STORY SO FAR: Kerala has reported a fatality from a case of infection by the Nipah virus in the northern district of Kozhikode bringing back memories of the chaos in May-June 2018 when the same district reported 18 confirmed cases of which there were 17 laboratory-confirmed deaths. It’s the high mortality associated with the virus that triggered panic across the State and the country and when it was controlled the State’s healthcare surveillance system came in for praise though, as it turned out, it was only a test-run for the pandemic of 2020.
What do we know about Nipah virus outbreaks?
The human Nipah virus, as it is called, is classified as an “emerging zoonotic disease”, meaning that it can transfer to people after being incubated in other species. It was first recognised in a large outbreak of 276 cases in Malaysia and Singapore from September 1998-1999.
Prior to the Kerala outbreak of 2018, there have been several Nipah virus outbreaks in Bangladesh with spillovers into India particularly in 2001 and 2007 at Siliguri and Nadia in West Bengal. During the outbreak in Siliguri, 33 health workers and hospital visitors became ill after exposure to patients hospitalised with Nipah virus illness. At least 70 people died in the outbreaks in these two districts. In the 2018 outbreak in Kerala, four from the family of the first person confirmed with the infection succumbed to the viral disease.
How does the Nipah virus originate and spread?
Nipah virus (NiV) is classified as a “highly pathogenic paramyxovirus” and handling the virus requires the highest grade of facilities called BS-4. The natural reservoir for the virus are large fruit bats of Pteropus genus. From here the virus may pass on to pigs who may be infected after eating fruits that are bitten on by infected bats.
The initial outbreaks were reported among pig breeders whereas in Bangladesh the virus was suspected to have jumped to humans who directly consumed fruits that may have been contaminated by bat saliva or urine. The virus takes from 6-21 days to incubate and manifest as disease.
Drinking of raw date palm sap contaminated with NiV and close physical contact with Nipah-infected patients are believed to be the two main modes of spread. The person-to person transmission may occur from close physical contact, especially by contact with body fluids.
Unlike in the case of the novel coronavirus which is more airborne and can spread among great distances, the Nipah virus isn’t a very efficient spreader. Contact with body fluids and an infected person’s respiratory droplets, that aren’t expected to travel very far, are said to be the main sources of spread which explains why close family members in a house are said to be at highest risk along with the infection spreading in hospital settings between patients.

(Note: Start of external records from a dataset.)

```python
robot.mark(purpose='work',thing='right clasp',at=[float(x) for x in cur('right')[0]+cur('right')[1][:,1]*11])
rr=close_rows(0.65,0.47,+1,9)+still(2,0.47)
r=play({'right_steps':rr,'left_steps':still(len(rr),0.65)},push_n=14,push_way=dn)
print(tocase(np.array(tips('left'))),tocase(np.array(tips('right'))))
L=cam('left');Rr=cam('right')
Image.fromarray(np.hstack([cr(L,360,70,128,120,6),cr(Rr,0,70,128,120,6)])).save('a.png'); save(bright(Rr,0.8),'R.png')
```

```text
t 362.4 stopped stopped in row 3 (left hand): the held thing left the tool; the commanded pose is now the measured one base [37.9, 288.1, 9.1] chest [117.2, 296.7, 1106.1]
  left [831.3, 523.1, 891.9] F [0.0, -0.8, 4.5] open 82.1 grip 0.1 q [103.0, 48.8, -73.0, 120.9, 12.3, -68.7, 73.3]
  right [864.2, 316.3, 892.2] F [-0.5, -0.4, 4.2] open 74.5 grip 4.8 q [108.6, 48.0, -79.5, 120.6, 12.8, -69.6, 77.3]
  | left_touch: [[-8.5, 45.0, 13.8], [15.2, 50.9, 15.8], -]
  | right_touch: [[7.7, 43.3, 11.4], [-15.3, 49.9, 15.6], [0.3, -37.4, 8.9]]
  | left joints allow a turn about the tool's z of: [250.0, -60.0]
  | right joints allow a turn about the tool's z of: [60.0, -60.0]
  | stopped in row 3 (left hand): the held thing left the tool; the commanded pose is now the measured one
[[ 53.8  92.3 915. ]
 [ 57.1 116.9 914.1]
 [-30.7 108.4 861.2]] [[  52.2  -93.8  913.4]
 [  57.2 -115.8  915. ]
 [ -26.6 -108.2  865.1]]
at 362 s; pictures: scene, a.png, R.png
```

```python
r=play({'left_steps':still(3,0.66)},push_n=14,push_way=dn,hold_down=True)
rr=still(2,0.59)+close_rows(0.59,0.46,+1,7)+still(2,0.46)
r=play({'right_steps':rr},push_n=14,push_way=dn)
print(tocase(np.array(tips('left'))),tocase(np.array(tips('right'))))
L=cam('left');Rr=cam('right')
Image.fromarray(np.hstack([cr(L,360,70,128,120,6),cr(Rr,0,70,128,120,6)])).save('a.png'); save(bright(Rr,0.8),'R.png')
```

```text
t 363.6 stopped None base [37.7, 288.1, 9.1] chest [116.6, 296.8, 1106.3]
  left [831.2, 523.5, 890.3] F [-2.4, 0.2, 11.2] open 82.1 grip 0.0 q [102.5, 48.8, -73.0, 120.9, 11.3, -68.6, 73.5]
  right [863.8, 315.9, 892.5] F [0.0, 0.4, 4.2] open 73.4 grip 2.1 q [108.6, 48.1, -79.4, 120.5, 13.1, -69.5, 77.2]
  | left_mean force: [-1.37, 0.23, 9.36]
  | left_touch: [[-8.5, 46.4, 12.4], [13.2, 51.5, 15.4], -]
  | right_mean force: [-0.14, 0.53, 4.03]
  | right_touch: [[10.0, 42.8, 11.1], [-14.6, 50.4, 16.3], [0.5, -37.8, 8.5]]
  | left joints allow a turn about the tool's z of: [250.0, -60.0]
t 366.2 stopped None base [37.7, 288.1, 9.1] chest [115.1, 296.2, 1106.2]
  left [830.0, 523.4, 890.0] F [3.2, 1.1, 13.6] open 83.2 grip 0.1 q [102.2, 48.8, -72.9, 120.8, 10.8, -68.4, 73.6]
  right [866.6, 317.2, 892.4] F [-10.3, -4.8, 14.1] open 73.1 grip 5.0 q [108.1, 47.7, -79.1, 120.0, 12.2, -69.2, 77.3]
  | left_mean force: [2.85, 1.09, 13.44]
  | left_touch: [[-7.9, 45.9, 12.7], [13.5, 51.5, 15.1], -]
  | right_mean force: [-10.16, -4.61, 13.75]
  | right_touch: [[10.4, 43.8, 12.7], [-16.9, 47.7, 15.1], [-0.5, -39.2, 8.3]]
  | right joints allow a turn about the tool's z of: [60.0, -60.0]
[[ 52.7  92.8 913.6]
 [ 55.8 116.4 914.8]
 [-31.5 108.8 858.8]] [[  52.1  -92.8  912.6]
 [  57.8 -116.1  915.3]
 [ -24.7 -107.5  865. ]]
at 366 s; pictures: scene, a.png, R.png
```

In pictures: Nipah’s deadly grip on Kozhikode
What are the symptoms of the disease and how is it diagnosed?
Fever, delirium, severe weakness, headache, respiratory distress, cough, vomiting, muscle pain, convulsion, diarrhoea are the main associated symptoms. In infected people, Nipah virus causes severe illness characterised by inflammation of the brain (encephalitis) or respiratory diseases which is why it is associated with a high fatality rate. Because of the lethality of the virus, very few labs such as the Pune-based National Institute of Virology are equipped to confirm it by isolating the virus.
Antibody tests that detect the presence of antibodies in the serum of cerebrospinal fluid can be used to detect infection or the RNA of the virus can be detected from respiratory secretions, urine or cerebrospinal fluid.
What treatment exists?
Currently there is no known treatment or vaccine available for either people or animals. Ribavirin, an antiviral may have a role in reducing mortality among patients with encephalitis caused by Nipah virus disease, according to a fact sheet by the National Centre for Disease Control.
The thrust of treatment relies on managing symptoms.
There are, however, immunotherapeutic treatments (monoclonal antibody therapies) that are currently under development and evaluation for treatment of NiV infections. One such monoclonal antibody, m102.4, has completed phase 1 clinical trials and has been used on a compassionate use basis. In addition, the antiviral treatment remdesivir has been effective in nonhuman primates when given as post-exposure prophylaxis, according to the U.S. Centres for Disease Control. There are no approved vaccines or even test-vaccines as part of human trials for the virus.